There's some discussion about Mary Tudor dying, which would leave the throne of England vacant, and that some would look to Mary as Queen since Elizabeth was considered illegitimate. Mary rejects the English crown and demands that England leave Scotland alone. That's about as historical as this episode got folks. Meanwhile poor Colin ends up dead in the woods.  Bastian finds him and reveals that he speaks an ancient Celtic language which surprises his brother Francis.  It turns out that Catherine de Medici had Colin killed yet again, but this time she tried to make it look like the heretics in the woods did it.

Oh, and in a minor subplot King Henri Horndog decided that he wanted a little more of one of Mary's ladies in waiting Lady McSlutty. However, Lady Slutty decided that she didn't want to be the King's mistress but Sadie, Sadie, married lady. So Henri Horndog comes to her door which she opens wearing the 16th century equivalent of a push-up bra and tells her that's arranged for her to marry a day player named Robert, Vicomte Lorraine. 

So that's it for this week's episode. It was about as scintillating as watching paint dry. It's beginning to look like every week Catherine de Medici is going to try and find some way to either kill Mary or get rid of her some other way.  That's going to get old fast.  In an effort to say something nice, the costumes this week look like they came from Anthropologie and Stevie Nicks' closet. Seriously they are all over the place, the women's dresses look medieval and the men's costumes look vaguely 18th century. In one scene, Francis was wearing a multi-colored turtleneck and a vest.

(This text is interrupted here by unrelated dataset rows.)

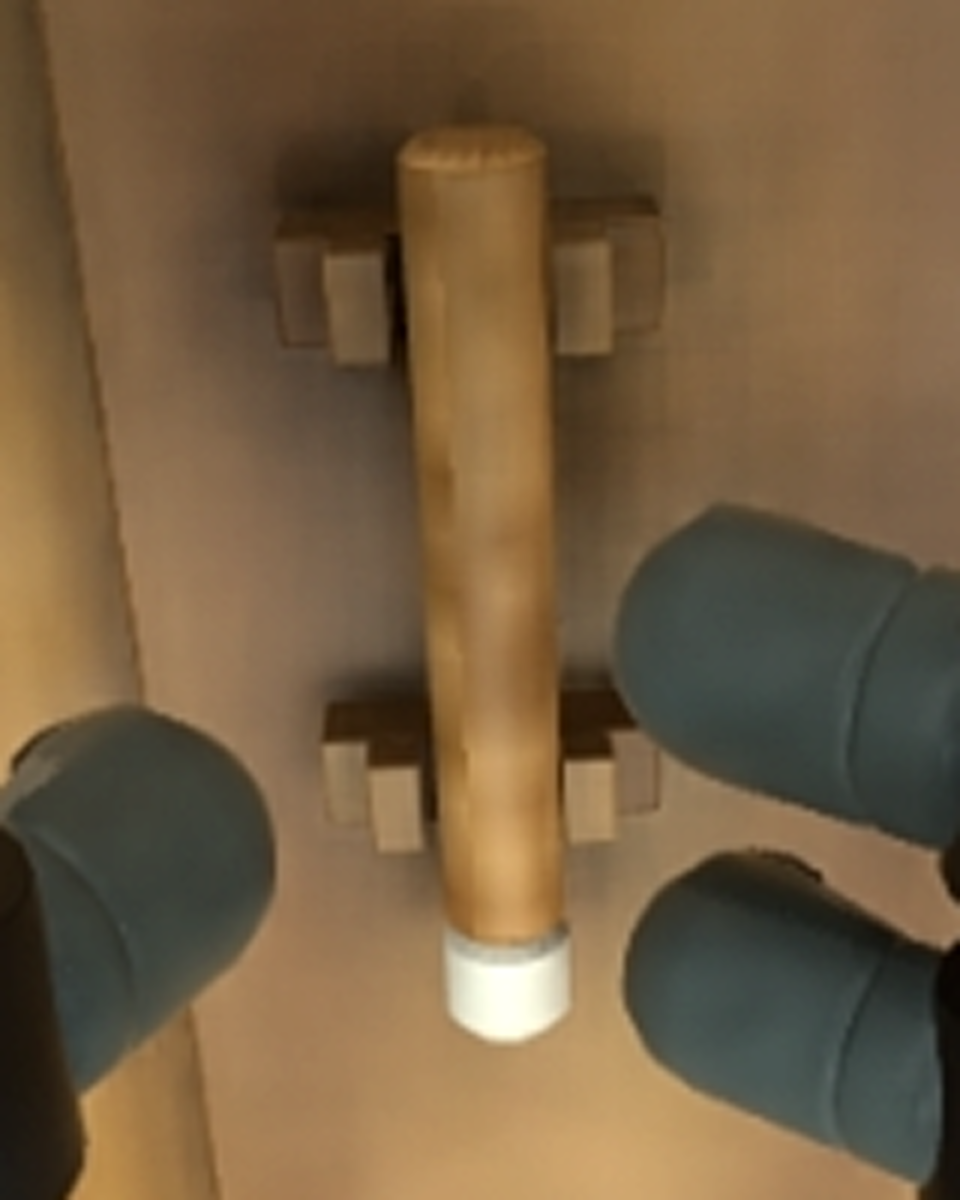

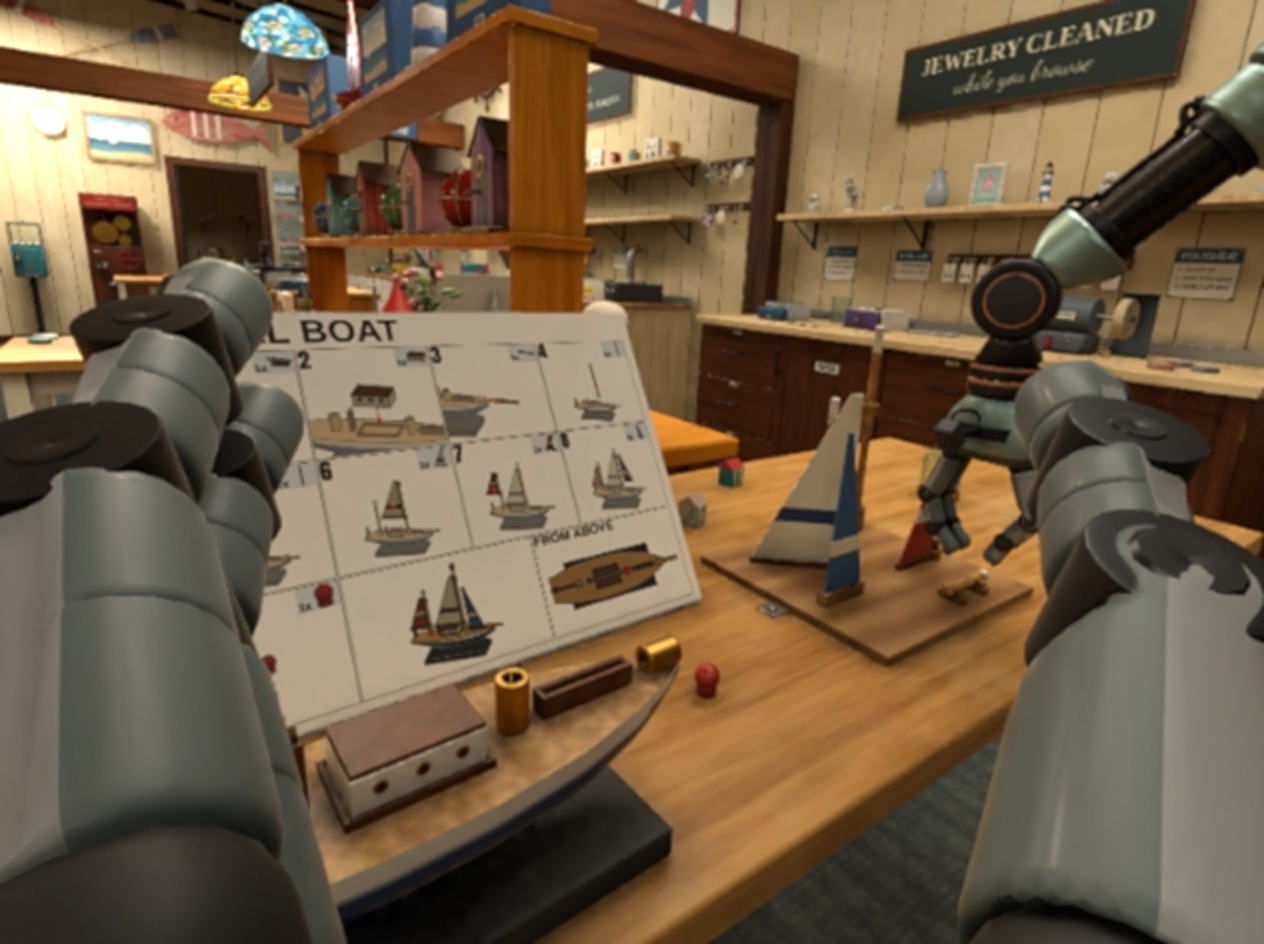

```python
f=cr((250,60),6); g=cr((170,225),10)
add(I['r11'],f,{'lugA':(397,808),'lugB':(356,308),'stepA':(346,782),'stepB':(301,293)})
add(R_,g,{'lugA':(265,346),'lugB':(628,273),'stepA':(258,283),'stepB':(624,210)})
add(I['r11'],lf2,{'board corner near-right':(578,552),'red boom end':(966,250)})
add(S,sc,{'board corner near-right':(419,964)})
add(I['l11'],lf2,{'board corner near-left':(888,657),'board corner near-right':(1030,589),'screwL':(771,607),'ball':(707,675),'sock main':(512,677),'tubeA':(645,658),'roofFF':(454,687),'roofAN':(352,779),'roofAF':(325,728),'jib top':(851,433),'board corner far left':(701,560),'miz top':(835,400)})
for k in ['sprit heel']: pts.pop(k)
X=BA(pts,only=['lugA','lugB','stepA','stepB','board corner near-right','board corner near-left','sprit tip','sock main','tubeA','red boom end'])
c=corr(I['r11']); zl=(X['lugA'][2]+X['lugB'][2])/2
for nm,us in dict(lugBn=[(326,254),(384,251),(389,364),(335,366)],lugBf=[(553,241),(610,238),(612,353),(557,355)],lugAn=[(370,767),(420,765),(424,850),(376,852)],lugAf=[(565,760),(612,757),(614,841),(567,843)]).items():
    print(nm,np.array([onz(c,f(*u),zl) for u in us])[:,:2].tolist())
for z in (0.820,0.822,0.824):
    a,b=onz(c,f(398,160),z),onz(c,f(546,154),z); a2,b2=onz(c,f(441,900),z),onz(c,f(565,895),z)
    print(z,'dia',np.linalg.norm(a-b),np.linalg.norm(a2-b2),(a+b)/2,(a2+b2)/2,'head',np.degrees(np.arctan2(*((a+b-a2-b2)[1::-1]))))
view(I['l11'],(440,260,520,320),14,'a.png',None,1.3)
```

There was also a hilarious moment when Mary and her maids wandered through the halls in their unmentionables to get breakfast which was left outside in the hallway for some reason.  Oh, and Diane de Poitiers was not in this episode, she was at the 'country house' which is pretty funny when you consider the 'castle' in which everyone is living is also in the country.  However, it is a very pretty castle.

I know I've harped on this before but the actual history of this period is so rich, and what the writers are making up is just terrible.  If they want court intrigue, about including Mary's French family, the Guises? The Guise family was incredibly powerful and well-connected. They should be at court trying to protect Mary, trying to force the marriage while Catherine de Medici tries to curb their power.  Instead of a fictional bastard son of Henri II and Diane de Poitiers, why not a Guise cousin as the third part in this fictional love triangle the writers seem determined to create?